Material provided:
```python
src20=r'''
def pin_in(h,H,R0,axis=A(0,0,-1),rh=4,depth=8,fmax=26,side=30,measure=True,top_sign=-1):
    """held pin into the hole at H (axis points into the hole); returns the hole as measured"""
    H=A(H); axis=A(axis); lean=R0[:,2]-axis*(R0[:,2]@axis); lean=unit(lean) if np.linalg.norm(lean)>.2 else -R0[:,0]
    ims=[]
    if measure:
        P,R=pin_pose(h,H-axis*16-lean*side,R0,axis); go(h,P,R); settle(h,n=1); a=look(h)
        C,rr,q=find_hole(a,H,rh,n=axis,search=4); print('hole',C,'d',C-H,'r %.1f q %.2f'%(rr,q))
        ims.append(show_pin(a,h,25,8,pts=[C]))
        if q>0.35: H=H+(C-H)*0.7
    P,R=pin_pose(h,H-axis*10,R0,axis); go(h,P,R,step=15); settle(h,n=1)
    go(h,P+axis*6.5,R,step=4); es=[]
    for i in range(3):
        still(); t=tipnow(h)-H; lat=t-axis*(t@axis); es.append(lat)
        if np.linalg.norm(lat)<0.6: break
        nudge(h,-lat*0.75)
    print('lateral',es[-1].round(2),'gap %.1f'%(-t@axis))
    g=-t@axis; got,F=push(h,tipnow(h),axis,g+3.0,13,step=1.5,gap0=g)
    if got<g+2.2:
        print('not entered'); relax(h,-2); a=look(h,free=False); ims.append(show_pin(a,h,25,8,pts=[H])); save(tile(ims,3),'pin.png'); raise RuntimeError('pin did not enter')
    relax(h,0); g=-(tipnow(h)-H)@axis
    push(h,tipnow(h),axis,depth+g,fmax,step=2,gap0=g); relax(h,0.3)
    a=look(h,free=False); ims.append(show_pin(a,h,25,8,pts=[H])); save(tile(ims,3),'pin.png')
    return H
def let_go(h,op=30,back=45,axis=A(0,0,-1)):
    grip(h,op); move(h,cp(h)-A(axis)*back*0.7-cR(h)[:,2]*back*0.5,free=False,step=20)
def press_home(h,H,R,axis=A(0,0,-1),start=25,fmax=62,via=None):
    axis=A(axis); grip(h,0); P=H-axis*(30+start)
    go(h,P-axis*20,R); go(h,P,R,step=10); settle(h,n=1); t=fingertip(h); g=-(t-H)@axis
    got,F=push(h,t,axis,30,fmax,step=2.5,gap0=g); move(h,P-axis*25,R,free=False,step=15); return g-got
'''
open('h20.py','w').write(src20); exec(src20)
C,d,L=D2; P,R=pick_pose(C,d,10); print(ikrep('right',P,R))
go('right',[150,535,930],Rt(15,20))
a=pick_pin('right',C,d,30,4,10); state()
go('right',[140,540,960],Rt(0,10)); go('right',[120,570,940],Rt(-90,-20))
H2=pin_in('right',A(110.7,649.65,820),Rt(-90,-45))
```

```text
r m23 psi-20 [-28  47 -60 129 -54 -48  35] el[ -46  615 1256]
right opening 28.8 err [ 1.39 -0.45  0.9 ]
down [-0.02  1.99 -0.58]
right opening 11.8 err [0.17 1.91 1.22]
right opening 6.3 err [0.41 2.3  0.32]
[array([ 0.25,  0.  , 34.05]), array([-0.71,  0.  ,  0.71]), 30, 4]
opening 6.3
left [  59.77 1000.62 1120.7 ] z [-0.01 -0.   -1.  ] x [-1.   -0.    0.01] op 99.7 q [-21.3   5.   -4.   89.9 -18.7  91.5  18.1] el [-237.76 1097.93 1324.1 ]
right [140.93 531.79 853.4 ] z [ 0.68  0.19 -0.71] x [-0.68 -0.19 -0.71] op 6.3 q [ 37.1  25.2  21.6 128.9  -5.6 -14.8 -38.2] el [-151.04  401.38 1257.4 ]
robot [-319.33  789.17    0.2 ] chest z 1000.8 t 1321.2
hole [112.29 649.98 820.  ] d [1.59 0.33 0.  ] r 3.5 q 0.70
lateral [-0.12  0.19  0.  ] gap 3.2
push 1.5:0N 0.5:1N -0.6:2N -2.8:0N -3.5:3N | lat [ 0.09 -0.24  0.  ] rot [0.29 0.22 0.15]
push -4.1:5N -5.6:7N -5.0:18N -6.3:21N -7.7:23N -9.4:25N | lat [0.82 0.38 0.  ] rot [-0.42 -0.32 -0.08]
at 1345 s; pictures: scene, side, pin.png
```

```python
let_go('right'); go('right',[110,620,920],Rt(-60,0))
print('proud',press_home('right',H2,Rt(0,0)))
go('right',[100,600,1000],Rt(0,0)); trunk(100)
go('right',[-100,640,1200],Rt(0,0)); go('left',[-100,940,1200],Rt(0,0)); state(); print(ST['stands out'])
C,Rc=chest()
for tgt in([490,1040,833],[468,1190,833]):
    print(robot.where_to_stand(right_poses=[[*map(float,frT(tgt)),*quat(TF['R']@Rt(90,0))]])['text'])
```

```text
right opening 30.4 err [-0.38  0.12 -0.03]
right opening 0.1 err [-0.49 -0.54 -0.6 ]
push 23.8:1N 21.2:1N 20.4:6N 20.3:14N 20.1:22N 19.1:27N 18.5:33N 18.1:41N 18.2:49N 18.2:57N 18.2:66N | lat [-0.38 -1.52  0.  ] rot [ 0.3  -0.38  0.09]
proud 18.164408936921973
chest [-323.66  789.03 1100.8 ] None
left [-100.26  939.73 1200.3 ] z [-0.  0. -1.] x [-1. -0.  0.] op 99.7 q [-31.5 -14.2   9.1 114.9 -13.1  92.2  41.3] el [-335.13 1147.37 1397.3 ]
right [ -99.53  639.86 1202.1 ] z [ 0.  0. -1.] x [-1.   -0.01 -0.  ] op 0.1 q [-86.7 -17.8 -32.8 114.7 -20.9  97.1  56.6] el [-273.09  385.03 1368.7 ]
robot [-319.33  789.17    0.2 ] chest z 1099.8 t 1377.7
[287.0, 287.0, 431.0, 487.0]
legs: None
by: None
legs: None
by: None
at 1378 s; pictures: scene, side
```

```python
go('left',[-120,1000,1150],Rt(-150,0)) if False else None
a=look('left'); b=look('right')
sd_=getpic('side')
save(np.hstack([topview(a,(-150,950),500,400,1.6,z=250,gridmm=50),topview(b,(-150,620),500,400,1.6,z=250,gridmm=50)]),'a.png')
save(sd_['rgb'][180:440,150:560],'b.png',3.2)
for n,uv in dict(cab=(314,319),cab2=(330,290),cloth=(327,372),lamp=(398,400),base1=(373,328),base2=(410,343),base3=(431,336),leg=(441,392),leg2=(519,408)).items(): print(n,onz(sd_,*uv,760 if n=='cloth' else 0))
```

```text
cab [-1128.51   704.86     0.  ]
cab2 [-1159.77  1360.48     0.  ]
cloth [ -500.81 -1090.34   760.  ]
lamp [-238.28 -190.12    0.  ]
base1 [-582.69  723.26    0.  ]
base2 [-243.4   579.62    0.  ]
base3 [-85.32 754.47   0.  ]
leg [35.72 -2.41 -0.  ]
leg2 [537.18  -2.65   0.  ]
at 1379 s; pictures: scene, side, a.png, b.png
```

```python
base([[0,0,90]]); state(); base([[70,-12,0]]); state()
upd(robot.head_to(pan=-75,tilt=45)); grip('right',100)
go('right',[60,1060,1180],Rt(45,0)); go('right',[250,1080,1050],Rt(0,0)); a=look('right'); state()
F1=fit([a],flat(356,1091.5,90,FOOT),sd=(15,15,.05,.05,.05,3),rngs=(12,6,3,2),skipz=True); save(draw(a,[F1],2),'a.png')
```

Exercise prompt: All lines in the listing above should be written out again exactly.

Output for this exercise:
```python
src20=r'''
def pin_in(h,H,R0,axis=A(0,0,-1),rh=4,depth=8,fmax=26,side=30,measure=True,top_sign=-1):
    """held pin into the hole at H (axis points into the hole); returns the hole as measured"""
    H=A(H); axis=A(axis); lean=R0[:,2]-axis*(R0[:,2]@axis); lean=unit(lean) if np.linalg.norm(lean)>.2 else -R0[:,0]
    ims=[]
    if measure:
        P,R=pin_pose(h,H-axis*16-lean*side,R0,axis); go(h,P,R); settle(h,n=1); a=look(h)
        C,rr,q=find_hole(a,H,rh,n=axis,search=4); print('hole',C,'d',C-H,'r %.1f q %.2f'%(rr,q))
        ims.append(show_pin(a,h,25,8,pts=[C]))
        if q>0.35: H=H+(C-H)*0.7
    P,R=pin_pose(h,H-axis*10,R0,axis); go(h,P,R,step=15); settle(h,n=1)
    go(h,P+axis*6.5,R,step=4); es=[]
    for i in range(3):
        still(); t=tipnow(h)-H; lat=t-axis*(t@axis); es.append(lat)
        if np.linalg.norm(lat)<0.6: break
        nudge(h,-lat*0.75)
    print('lateral',es[-1].round(2),'gap %.1f'%(-t@axis))
    g=-t@axis; got,F=push(h,tipnow(h),axis,g+3.0,13,step=1.5,gap0=g)
    if got<g+2.2:
        print('not entered'); relax(h,-2); a=look(h,free=False); ims.append(show_pin(a,h,25,8,pts=[H])); save(tile(ims,3),'pin.png'); raise RuntimeError('pin did not enter')
    relax(h,0); g=-(tipnow(h)-H)@axis
    push(h,tipnow(h),axis,depth+g,fmax,step=2,gap0=g); relax(h,0.3)
    a=look(h,free=False); ims.append(show_pin(a,h,25,8,pts=[H])); save(tile(ims,3),'pin.png')
    return H
def let_go(h,op=30,back=45,axis=A(0,0,-1)):
    grip(h,op); move(h,cp(h)-A(axis)*back*0.7-cR(h)[:,2]*back*0.5,free=False,step=20)
def press_home(h,H,R,axis=A(0,0,-1),start=25,fmax=62,via=None):
    axis=A(axis); grip(h,0); P=H-axis*(30+start)
    go(h,P-axis*20,R); go(h,P,R,step=10); settle(h,n=1); t=fingertip(h); g=-(t-H)@axis
    got,F=push(h,t,axis,30,fmax,step=2.5,gap0=g); move(h,P-axis*25,R,free=False,step=15); return g-got
'''
open('h20.py','w').write(src20); exec(src20)
C,d,L=D2; P,R=pick_pose(C,d,10); print(ikrep('right',P,R))
go('right',[150,535,930],Rt(15,20))
a=pick_pin('right',C,d,30,4,10); state()
go('right',[140,540,960],Rt(0,10)); go('right',[120,570,940],Rt(-90,-20))
H2=pin_in('right',A(110.7,649.65,820),Rt(-90,-45))
```

```text
r m23 psi-20 [-28  47 -60 129 -54 -48  35] el[ -46  615 1256]
right opening 28.8 err [ 1.39 -0.45  0.9 ]
down [-0.02  1.99 -0.58]
right opening 11.8 err [0.17 1.91 1.22]
right opening 6.3 err [0.41 2.3  0.32]
[array([ 0.25,  0.  , 34.05]), array([-0.71,  0.  ,  0.71]), 30, 4]
opening 6.3
left [  59.77 1000.62 1120.7 ] z [-0.01 -0.   -1.  ] x [-1.   -0.    0.01] op 99.7 q [-21.3   5.   -4.   89.9 -18.7  91.5  18.1] el [-237.76 1097.93 1324.1 ]
right [140.93 531.79 853.4 ] z [ 0.68  0.19 -0.71] x [-0.68 -0.19 -0.71] op 6.3 q [ 37.1  25.2  21.6 128.9  -5.6 -14.8 -38.2] el [-151.04  401.38 1257.4 ]
robot [-319.33  789.17    0.2 ] chest z 1000.8 t 1321.2
hole [112.29 649.98 820.  ] d [1.59 0.33 0.  ] r 3.5 q 0.70
lateral [-0.12  0.19  0.  ] gap 3.2
push 1.5:0N 0.5:1N -0.6:2N -2.8:0N -3.5:3N | lat [ 0.09 -0.24  0.  ] rot [0.29 0.22 0.15]
push -4.1:5N -5.6:7N -5.0:18N -6.3:21N -7.7:23N -9.4:25N | lat [0.82 0.38 0.  ] rot [-0.42 -0.32 -0.08]
at 1345 s; pictures: scene, side, pin.png
```

```python
let_go('right'); go('right',[110,620,920],Rt(-60,0))
print('proud',press_home('right',H2,Rt(0,0)))
go('right',[100,600,1000],Rt(0,0)); trunk(100)
go('right',[-100,640,1200],Rt(0,0)); go('left',[-100,940,1200],Rt(0,0)); state(); print(ST['stands out'])
C,Rc=chest()
for tgt in([490,1040,833],[468,1190,833]):
    print(robot.where_to_stand(right_poses=[[*map(float,frT(tgt)),*quat(TF['R']@Rt(90,0))]])['text'])
```

```text
right opening 30.4 err [-0.38  0.12 -0.03]
right opening 0.1 err [-0.49 -0.54 -0.6 ]
push 23.8:1N 21.2:1N 20.4:6N 20.3:14N 20.1:22N 19.1:27N 18.5:33N 18.1:41N 18.2:49N 18.2:57N 18.2:66N | lat [-0.38 -1.52  0.  ] rot [ 0.3  -0.38  0.09]
proud 18.164408936921973
chest [-323.66  789.03 1100.8 ] None
left [-100.26  939.73 1200.3 ] z [-0.  0. -1.] x [-1. -0.  0.] op 99.7 q [-31.5 -14.2   9.1 114.9 -13.1  92.2  41.3] el [-335.13 1147.37 1397.3 ]
right [ -99.53  639.86 1202.1 ] z [ 0.  0. -1.] x [-1.   -0.01 -0.  ] op 0.1 q [-86.7 -17.8 -32.8 114.7 -20.9  97.1  56.6] el [-273.09  385.03 1368.7 ]
robot [-319.33  789.17    0.2 ] chest z 1099.8 t 1377.7
[287.0, 287.0, 431.0, 487.0]
legs: None
by: None
legs: None
by: None
at 1378 s; pictures: scene, side
```

```python
go('left',[-120,1000,1150],Rt(-150,0)) if False else None
a=look('left'); b=look('right')
sd_=getpic('side')
save(np.hstack([topview(a,(-150,950),500,400,1.6,z=250,gridmm=50),topview(b,(-150,620),500,400,1.6,z=250,gridmm=50)]),'a.png')
save(sd_['rgb'][180:440,150:560],'b.png',3.2)
for n,uv in dict(cab=(314,319),cab2=(330,290),cloth=(327,372),lamp=(398,400),base1=(373,328),base2=(410,343),base3=(431,336),leg=(441,392),leg2=(519,408)).items(): print(n,onz(sd_,*uv,760 if n=='cloth' else 0))
```

```text
cab [-1128.51   704.86     0.  ]
cab2 [-1159.77  1360.48     0.  ]
cloth [ -500.81 -1090.34   760.  ]
lamp [-238.28 -190.12    0.  ]
base1 [-582.69  723.26    0.  ]
base2 [-243.4   579.62    0.  ]
base3 [-85.32 754.47   0.  ]
leg [35.72 -2.41 -0.  ]
leg2 [537.18  -2.65   0.  ]
at 1379 s; pictures: scene, side, a.png, b.png
```

```python
base([[0,0,90]]); state(); base([[70,-12,0]]); state()
upd(robot.head_to(pan=-75,tilt=45)); grip('right',100)
go('right',[60,1060,1180],Rt(45,0)); go('right',[250,1080,1050],Rt(0,0)); a=look('right'); state()
F1=fit([a],flat(356,1091.5,90,FOOT),sd=(15,15,.05,.05,.05,3),rngs=(12,6,3,2),skipz=True); save(draw(a,[F1],2),'a.png')
```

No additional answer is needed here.